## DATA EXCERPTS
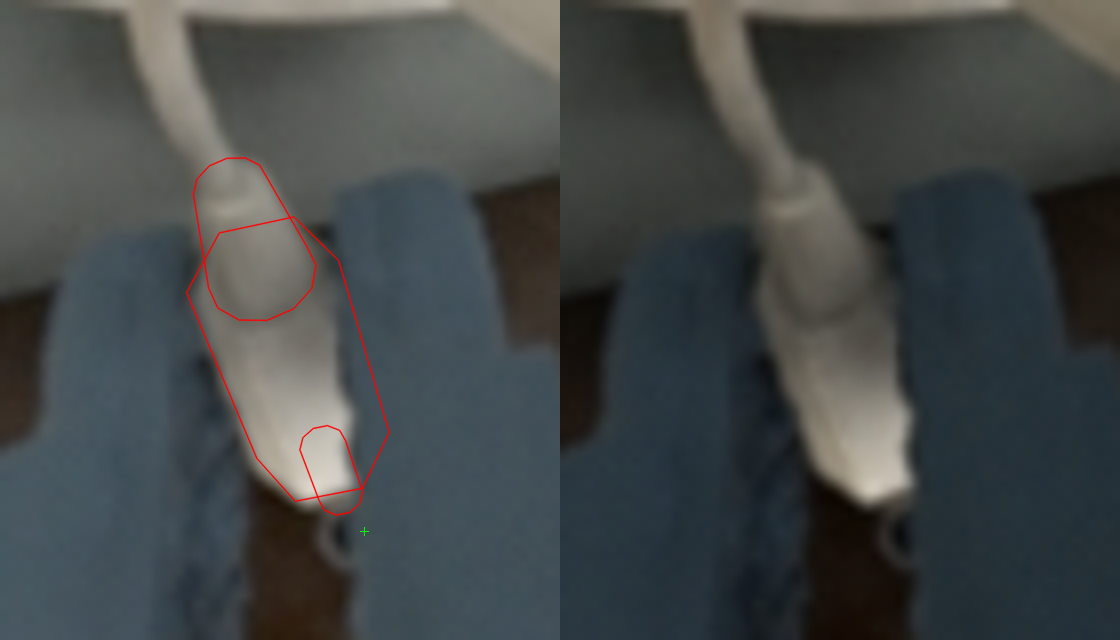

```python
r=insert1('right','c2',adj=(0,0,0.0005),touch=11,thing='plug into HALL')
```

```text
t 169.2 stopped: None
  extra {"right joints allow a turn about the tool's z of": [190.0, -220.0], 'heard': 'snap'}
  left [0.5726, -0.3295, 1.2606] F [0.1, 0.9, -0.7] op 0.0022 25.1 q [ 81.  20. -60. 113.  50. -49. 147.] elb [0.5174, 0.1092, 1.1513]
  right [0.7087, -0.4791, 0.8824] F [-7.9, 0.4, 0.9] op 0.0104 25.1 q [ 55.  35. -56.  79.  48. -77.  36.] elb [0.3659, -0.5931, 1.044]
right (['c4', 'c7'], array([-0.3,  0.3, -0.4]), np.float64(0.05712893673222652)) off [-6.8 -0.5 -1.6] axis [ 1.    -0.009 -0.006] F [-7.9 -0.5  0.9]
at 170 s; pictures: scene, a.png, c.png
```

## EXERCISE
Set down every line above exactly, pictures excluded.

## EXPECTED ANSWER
```python
r=insert1('right','c2',adj=(0,0,0.0005),touch=11,thing='plug into HALL')
```

```text
t 169.2 stopped: None
  extra {"right joints allow a turn about the tool's z of": [190.0, -220.0], 'heard': 'snap'}
  left [0.5726, -0.3295, 1.2606] F [0.1, 0.9, -0.7] op 0.0022 25.1 q [ 81.  20. -60. 113.  50. -49. 147.] elb [0.5174, 0.1092, 1.1513]
  right [0.7087, -0.4791, 0.8824] F [-7.9, 0.4, 0.9] op 0.0104 25.1 q [ 55.  35. -56.  79.  48. -77.  36.] elb [0.3659, -0.5931, 1.044]
right (['c4', 'c7'], array([-0.3,  0.3, -0.4]), np.float64(0.05712893673222652)) off [-6.8 -0.5 -1.6] axis [ 1.    -0.009 -0.006] F [-7.9 -0.5  0.9]
at 170 s; pictures: scene, a.png, c.png
```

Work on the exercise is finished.